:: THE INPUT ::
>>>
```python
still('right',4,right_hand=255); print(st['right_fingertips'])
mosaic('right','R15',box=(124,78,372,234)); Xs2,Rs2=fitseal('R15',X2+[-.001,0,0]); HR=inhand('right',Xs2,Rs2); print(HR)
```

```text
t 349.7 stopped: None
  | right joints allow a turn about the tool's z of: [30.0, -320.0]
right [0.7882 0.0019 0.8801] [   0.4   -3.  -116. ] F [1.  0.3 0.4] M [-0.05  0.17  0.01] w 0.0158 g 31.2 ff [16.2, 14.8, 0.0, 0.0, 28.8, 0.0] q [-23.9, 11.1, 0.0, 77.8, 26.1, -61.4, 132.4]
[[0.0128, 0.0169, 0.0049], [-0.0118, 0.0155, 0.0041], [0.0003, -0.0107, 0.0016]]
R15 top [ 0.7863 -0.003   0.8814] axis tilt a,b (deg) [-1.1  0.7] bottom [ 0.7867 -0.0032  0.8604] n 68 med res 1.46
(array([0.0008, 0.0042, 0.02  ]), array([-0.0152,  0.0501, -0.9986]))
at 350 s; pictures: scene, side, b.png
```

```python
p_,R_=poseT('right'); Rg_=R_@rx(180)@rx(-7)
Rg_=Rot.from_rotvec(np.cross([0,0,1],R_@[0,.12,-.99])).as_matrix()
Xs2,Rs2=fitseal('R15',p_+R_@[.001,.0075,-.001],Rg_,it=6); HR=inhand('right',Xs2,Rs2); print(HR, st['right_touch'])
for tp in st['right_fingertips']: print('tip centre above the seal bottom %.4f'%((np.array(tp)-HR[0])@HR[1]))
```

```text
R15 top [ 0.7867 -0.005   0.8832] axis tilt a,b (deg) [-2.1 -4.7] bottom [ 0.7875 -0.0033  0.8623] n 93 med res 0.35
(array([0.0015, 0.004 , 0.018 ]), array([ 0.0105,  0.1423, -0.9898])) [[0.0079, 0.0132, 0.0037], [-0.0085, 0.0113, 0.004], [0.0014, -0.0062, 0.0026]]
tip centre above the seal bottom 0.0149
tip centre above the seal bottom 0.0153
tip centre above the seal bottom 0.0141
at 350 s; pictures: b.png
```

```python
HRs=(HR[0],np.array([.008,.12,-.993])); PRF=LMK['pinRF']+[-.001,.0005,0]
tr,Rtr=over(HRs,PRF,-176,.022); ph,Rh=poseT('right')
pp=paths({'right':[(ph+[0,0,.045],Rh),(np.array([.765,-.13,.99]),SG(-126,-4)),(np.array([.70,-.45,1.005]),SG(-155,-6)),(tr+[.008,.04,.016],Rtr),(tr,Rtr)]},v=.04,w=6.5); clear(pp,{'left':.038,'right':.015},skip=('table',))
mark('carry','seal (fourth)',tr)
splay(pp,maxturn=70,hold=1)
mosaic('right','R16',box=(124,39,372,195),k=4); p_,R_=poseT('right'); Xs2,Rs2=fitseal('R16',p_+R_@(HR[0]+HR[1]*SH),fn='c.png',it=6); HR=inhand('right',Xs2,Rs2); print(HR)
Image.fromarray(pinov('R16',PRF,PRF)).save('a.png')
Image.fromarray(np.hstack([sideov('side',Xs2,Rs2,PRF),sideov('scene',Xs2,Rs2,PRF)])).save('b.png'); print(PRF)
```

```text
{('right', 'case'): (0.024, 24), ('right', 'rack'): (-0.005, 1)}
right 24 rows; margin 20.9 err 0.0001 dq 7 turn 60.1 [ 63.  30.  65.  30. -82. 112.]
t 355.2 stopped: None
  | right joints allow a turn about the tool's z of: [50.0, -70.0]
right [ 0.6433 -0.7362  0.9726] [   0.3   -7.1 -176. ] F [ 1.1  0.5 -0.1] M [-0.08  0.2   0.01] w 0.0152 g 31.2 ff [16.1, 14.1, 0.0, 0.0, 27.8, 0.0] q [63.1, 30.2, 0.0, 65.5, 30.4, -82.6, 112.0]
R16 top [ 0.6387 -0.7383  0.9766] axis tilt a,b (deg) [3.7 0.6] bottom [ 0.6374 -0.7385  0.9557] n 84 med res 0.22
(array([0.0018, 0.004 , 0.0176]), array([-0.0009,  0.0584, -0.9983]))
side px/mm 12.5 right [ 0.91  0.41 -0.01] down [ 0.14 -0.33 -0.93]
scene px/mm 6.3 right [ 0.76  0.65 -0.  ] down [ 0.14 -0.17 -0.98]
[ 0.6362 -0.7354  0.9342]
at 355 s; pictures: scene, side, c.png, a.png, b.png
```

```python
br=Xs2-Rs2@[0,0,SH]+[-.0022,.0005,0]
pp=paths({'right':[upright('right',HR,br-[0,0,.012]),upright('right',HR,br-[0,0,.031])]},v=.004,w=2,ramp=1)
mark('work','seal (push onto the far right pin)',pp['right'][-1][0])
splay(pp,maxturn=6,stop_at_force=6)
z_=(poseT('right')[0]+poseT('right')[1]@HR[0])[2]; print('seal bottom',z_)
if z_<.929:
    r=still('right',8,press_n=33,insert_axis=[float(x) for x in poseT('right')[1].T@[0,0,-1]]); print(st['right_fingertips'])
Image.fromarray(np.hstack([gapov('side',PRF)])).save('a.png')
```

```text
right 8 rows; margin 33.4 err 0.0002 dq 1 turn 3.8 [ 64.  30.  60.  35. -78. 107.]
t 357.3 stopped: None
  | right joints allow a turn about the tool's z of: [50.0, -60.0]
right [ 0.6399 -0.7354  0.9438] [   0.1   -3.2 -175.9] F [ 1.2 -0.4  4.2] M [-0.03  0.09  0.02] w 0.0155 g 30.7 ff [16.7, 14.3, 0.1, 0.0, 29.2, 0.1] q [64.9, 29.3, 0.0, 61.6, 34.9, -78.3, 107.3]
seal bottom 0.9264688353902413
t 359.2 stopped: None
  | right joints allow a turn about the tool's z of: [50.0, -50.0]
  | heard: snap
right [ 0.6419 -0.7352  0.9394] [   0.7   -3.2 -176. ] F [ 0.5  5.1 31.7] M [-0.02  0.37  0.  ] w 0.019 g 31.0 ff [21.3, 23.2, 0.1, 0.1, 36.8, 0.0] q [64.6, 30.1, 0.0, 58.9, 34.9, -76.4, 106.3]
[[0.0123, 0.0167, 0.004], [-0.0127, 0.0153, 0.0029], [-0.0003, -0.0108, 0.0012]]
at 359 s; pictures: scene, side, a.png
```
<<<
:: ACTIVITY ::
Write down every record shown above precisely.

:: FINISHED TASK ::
```python
still('right',4,right_hand=255); print(st['right_fingertips'])
mosaic('right','R15',box=(124,78,372,234)); Xs2,Rs2=fitseal('R15',X2+[-.001,0,0]); HR=inhand('right',Xs2,Rs2); print(HR)
```

```text
t 349.7 stopped: None
  | right joints allow a turn about the tool's z of: [30.0, -320.0]
right [0.7882 0.0019 0.8801] [   0.4   -3.  -116. ] F [1.  0.3 0.4] M [-0.05  0.17  0.01] w 0.0158 g 31.2 ff [16.2, 14.8, 0.0, 0.0, 28.8, 0.0] q [-23.9, 11.1, 0.0, 77.8, 26.1, -61.4, 132.4]
[[0.0128, 0.0169, 0.0049], [-0.0118, 0.0155, 0.0041], [0.0003, -0.0107, 0.0016]]
R15 top [ 0.7863 -0.003   0.8814] axis tilt a,b (deg) [-1.1  0.7] bottom [ 0.7867 -0.0032  0.8604] n 68 med res 1.46
(array([0.0008, 0.0042, 0.02  ]), array([-0.0152,  0.0501, -0.9986]))
at 350 s; pictures: scene, side, b.png
```

```python
p_,R_=poseT('right'); Rg_=R_@rx(180)@rx(-7)
Rg_=Rot.from_rotvec(np.cross([0,0,1],R_@[0,.12,-.99])).as_matrix()
Xs2,Rs2=fitseal('R15',p_+R_@[.001,.0075,-.001],Rg_,it=6); HR=inhand('right',Xs2,Rs2); print(HR, st['right_touch'])
for tp in st['right_fingertips']: print('tip centre above the seal bottom %.4f'%((np.array(tp)-HR[0])@HR[1]))
```

```text
R15 top [ 0.7867 -0.005   0.8832] axis tilt a,b (deg) [-2.1 -4.7] bottom [ 0.7875 -0.0033  0.8623] n 93 med res 0.35
(array([0.0015, 0.004 , 0.018 ]), array([ 0.0105,  0.1423, -0.9898])) [[0.0079, 0.0132, 0.0037], [-0.0085, 0.0113, 0.004], [0.0014, -0.0062, 0.0026]]
tip centre above the seal bottom 0.0149
tip centre above the seal bottom 0.0153
tip centre above the seal bottom 0.0141
at 350 s; pictures: b.png
```

```python
HRs=(HR[0],np.array([.008,.12,-.993])); PRF=LMK['pinRF']+[-.001,.0005,0]
tr,Rtr=over(HRs,PRF,-176,.022); ph,Rh=poseT('right')
pp=paths({'right':[(ph+[0,0,.045],Rh),(np.array([.765,-.13,.99]),SG(-126,-4)),(np.array([.70,-.45,1.005]),SG(-155,-6)),(tr+[.008,.04,.016],Rtr),(tr,Rtr)]},v=.04,w=6.5); clear(pp,{'left':.038,'right':.015},skip=('table',))
mark('carry','seal (fourth)',tr)
splay(pp,maxturn=70,hold=1)
mosaic('right','R16',box=(124,39,372,195),k=4); p_,R_=poseT('right'); Xs2,Rs2=fitseal('R16',p_+R_@(HR[0]+HR[1]*SH),fn='c.png',it=6); HR=inhand('right',Xs2,Rs2); print(HR)
Image.fromarray(pinov('R16',PRF,PRF)).save('a.png')
Image.fromarray(np.hstack([sideov('side',Xs2,Rs2,PRF),sideov('scene',Xs2,Rs2,PRF)])).save('b.png'); print(PRF)
```

```text
{('right', 'case'): (0.024, 24), ('right', 'rack'): (-0.005, 1)}
right 24 rows; margin 20.9 err 0.0001 dq 7 turn 60.1 [ 63.  30.  65.  30. -82. 112.]
t 355.2 stopped: None
  | right joints allow a turn about the tool's z of: [50.0, -70.0]
right [ 0.6433 -0.7362  0.9726] [   0.3   -7.1 -176. ] F [ 1.1  0.5 -0.1] M [-0.08  0.2   0.01] w 0.0152 g 31.2 ff [16.1, 14.1, 0.0, 0.0, 27.8, 0.0] q [63.1, 30.2, 0.0, 65.5, 30.4, -82.6, 112.0]
R16 top [ 0.6387 -0.7383  0.9766] axis tilt a,b (deg) [3.7 0.6] bottom [ 0.6374 -0.7385  0.9557] n 84 med res 0.22
(array([0.0018, 0.004 , 0.0176]), array([-0.0009,  0.0584, -0.9983]))
side px/mm 12.5 right [ 0.91  0.41 -0.01] down [ 0.14 -0.33 -0.93]
scene px/mm 6.3 right [ 0.76  0.65 -0.  ] down [ 0.14 -0.17 -0.98]
[ 0.6362 -0.7354  0.9342]
at 355 s; pictures: scene, side, c.png, a.png, b.png
```

```python
br=Xs2-Rs2@[0,0,SH]+[-.0022,.0005,0]
pp=paths({'right':[upright('right',HR,br-[0,0,.012]),upright('right',HR,br-[0,0,.031])]},v=.004,w=2,ramp=1)
mark('work','seal (push onto the far right pin)',pp['right'][-1][0])
splay(pp,maxturn=6,stop_at_force=6)
z_=(poseT('right')[0]+poseT('right')[1]@HR[0])[2]; print('seal bottom',z_)
if z_<.929:
    r=still('right',8,press_n=33,insert_axis=[float(x) for x in poseT('right')[1].T@[0,0,-1]]); print(st['right_fingertips'])
Image.fromarray(np.hstack([gapov('side',PRF)])).save('a.png')
```

```text
right 8 rows; margin 33.4 err 0.0002 dq 1 turn 3.8 [ 64.  30.  60.  35. -78. 107.]
t 357.3 stopped: None
  | right joints allow a turn about the tool's z of: [50.0, -60.0]
right [ 0.6399 -0.7354  0.9438] [   0.1   -3.2 -175.9] F [ 1.2 -0.4  4.2] M [-0.03  0.09  0.02] w 0.0155 g 30.7 ff [16.7, 14.3, 0.1, 0.0, 29.2, 0.1] q [64.9, 29.3, 0.0, 61.6, 34.9, -78.3, 107.3]
seal bottom 0.9264688353902413
t 359.2 stopped: None
  | right joints allow a turn about the tool's z of: [50.0, -50.0]
  | heard: snap
right [ 0.6419 -0.7352  0.9394] [   0.7   -3.2 -176. ] F [ 0.5  5.1 31.7] M [-0.02  0.37  0.  ] w 0.019 g 31.0 ff [21.3, 23.2, 0.1, 0.1, 36.8, 0.0] q [64.6, 30.1, 0.0, 58.9, 34.9, -76.4, 106.3]
[[0.0123, 0.0167, 0.004], [-0.0127, 0.0153, 0.0029], [-0.0003, -0.0108, 0.0012]]
at 359 s; pictures: scene, side, a.png
```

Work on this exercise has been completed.